Treadmill Basics

Bruce Protocol Treadmill Test

Bruce Treadmill Protocol is a test used to monitor athletic performance in terms of building endurance and resistance levels. Dr. A. Bruce developed the original Bruce Protocol in 1963. The procedure was developed for a multi-level treadmill test to detect chest pain and discomfort in cardiac patients and to identify probable cases of heart attacks and/or ischaemic heart disease.   

This Bruce treadmill protocol test is used in cardiac stress testing and to test maximal endurance testing. In medical terminology such a test is called Exercise Tolerance Test or Exercise Stress Test.

In cases where a patient is afflicted with suspected heart problems, this test can be used as a non-invasive tool to ascertain if there are any abnormalities in the electrical “firing patterns” of the heart muscle.

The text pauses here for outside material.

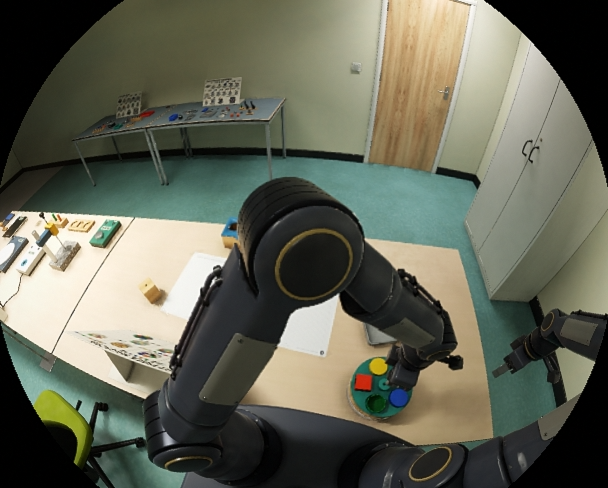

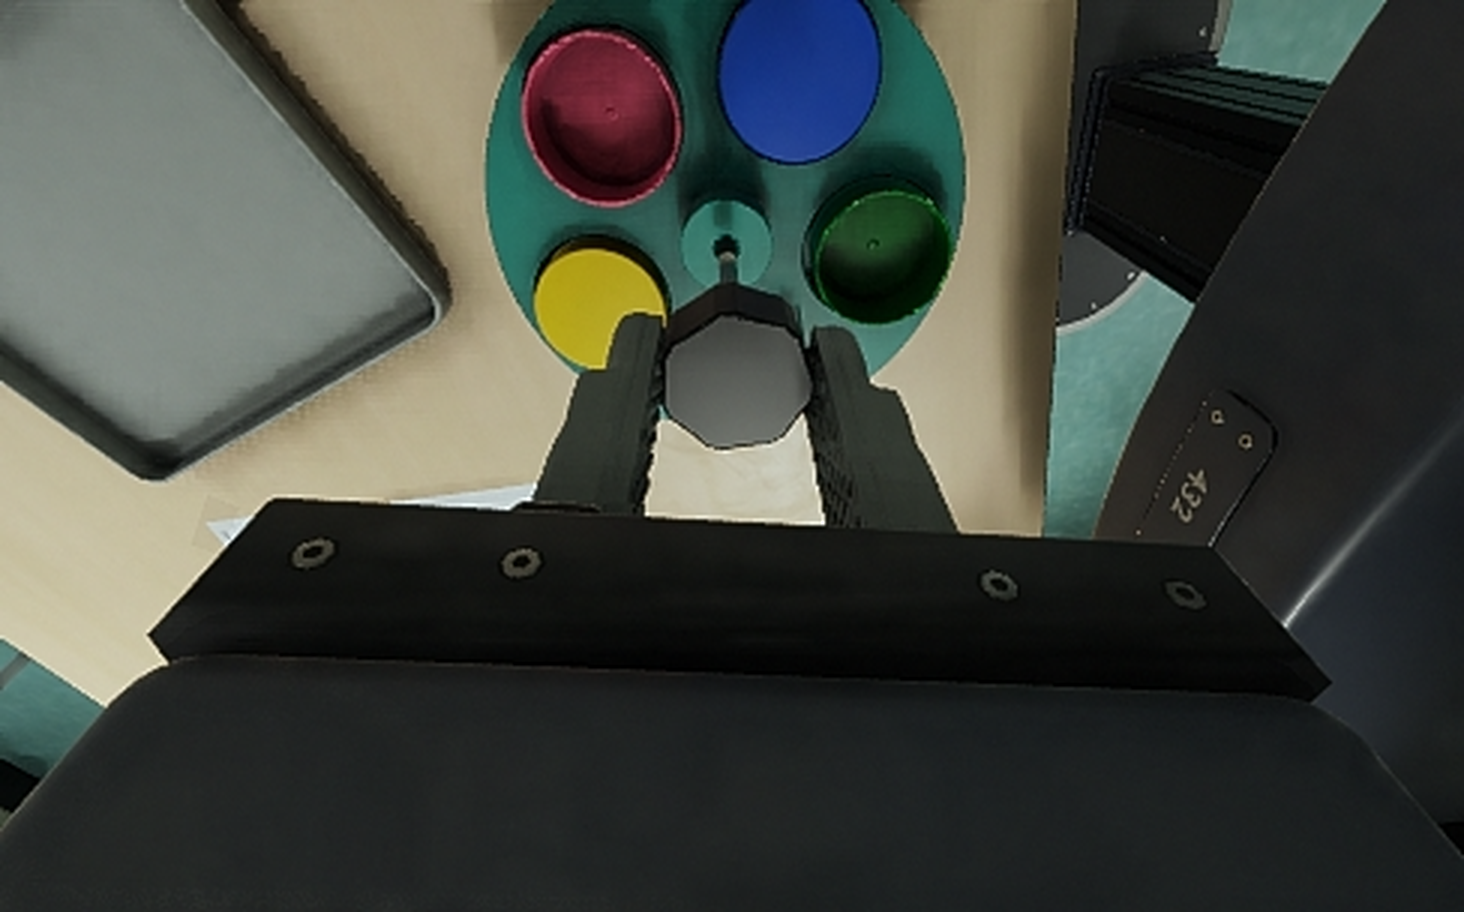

This is a maximal test, which means that the subject must continue until he/she is completely exhausted. When the test is used for medical purposes, parameters like ECG, blood pressure etc. are used to predict the outcome.

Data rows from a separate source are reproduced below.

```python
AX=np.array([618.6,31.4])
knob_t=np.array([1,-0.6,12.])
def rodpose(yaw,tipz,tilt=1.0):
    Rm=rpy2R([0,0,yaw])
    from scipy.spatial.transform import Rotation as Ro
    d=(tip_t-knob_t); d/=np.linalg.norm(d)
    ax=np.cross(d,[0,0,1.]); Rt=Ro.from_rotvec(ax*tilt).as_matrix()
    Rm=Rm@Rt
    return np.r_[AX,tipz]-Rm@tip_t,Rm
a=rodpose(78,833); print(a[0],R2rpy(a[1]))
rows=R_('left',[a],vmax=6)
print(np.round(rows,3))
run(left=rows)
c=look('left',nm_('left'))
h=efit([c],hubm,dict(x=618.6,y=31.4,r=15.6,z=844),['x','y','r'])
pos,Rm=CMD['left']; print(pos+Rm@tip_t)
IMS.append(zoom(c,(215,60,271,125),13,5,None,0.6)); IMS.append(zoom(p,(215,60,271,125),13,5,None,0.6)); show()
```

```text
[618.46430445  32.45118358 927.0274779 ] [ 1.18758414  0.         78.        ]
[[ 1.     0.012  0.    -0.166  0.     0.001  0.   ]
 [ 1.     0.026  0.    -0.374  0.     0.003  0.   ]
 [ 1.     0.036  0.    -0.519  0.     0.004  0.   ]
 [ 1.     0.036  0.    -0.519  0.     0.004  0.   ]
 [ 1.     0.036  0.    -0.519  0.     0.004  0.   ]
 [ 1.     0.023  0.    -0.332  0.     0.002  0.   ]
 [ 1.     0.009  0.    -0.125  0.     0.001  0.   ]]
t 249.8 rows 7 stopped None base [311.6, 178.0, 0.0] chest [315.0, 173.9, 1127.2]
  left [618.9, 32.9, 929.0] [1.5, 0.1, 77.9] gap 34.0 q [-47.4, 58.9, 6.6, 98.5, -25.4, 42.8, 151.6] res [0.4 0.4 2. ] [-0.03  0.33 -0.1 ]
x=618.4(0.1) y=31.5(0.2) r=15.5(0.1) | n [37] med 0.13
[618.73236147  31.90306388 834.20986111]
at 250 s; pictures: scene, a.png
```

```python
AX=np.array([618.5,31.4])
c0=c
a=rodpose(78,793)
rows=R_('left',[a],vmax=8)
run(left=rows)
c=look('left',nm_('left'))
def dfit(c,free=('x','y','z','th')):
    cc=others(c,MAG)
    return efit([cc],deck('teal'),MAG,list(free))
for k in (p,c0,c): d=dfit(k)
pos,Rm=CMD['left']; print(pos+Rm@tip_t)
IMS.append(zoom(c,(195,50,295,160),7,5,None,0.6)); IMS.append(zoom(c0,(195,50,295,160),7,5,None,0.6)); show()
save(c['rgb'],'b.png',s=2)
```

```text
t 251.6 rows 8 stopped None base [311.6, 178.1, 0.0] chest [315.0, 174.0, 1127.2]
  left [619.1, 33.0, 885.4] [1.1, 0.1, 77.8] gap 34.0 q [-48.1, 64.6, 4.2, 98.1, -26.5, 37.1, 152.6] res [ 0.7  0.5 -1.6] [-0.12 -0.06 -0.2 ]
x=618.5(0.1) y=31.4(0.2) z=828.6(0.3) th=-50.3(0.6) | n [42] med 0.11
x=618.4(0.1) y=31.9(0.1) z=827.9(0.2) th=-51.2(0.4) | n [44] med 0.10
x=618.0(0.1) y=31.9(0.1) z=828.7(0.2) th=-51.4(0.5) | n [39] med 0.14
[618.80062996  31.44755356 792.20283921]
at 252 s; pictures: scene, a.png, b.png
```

The Bruce treadmill protocol is an indirect test. Direct tests use gas analyzers to measure gases breathed in and out. This test estimates the VO2 max using a set formula. VO2 max refers to the amount of oxygen a person can consume and utilize. It is measured by the volume of oxygen per minute per kilogram body weight per time (ml/kg/min).

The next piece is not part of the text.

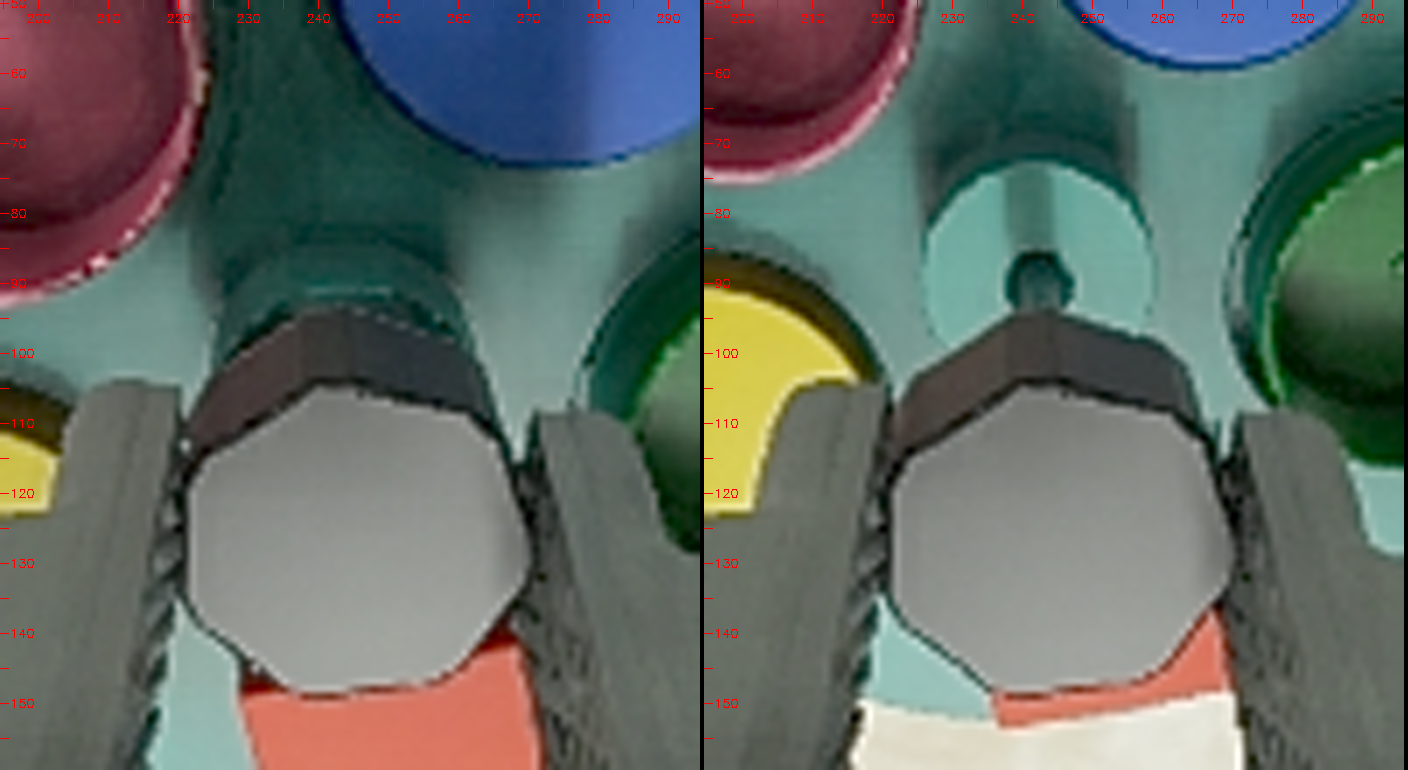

This test is commonly used in US to determine and contrast athletic performance. It can be also used to test maximal endurance time in children.

To undertake this test, one requires a treadmill with provisions to adjust speed and incline, a stopwatch and an assistant. Often, a heart rate monitor and/or sphygmomanometer are also used.

The test begins at 10.7 per cent incline and at 1.7 mph speed. The workload is increased after every three minutes till the point where the test needs to be aborted or the subject reaches a set goal. A target heart rate or stage goals are the general test targets.

Some Necessary Precautions

The subject should not have eaten or smoked or consumed alcohol 2-3 hours before the test. He/she must maintain the desired level of hydration and wear comfortable clothing. The testing facility should be maintained at a temperature between 20 to 23 degree centigrade and humidity at 50 per cent.

The Bruce Protocol Test has become a standard procedure to evaluate and assess cardio vascular fitness of athletes. The reliability of its outcome depends on how stringently the test is conducted and the subject’s level of commitment to undertake the test.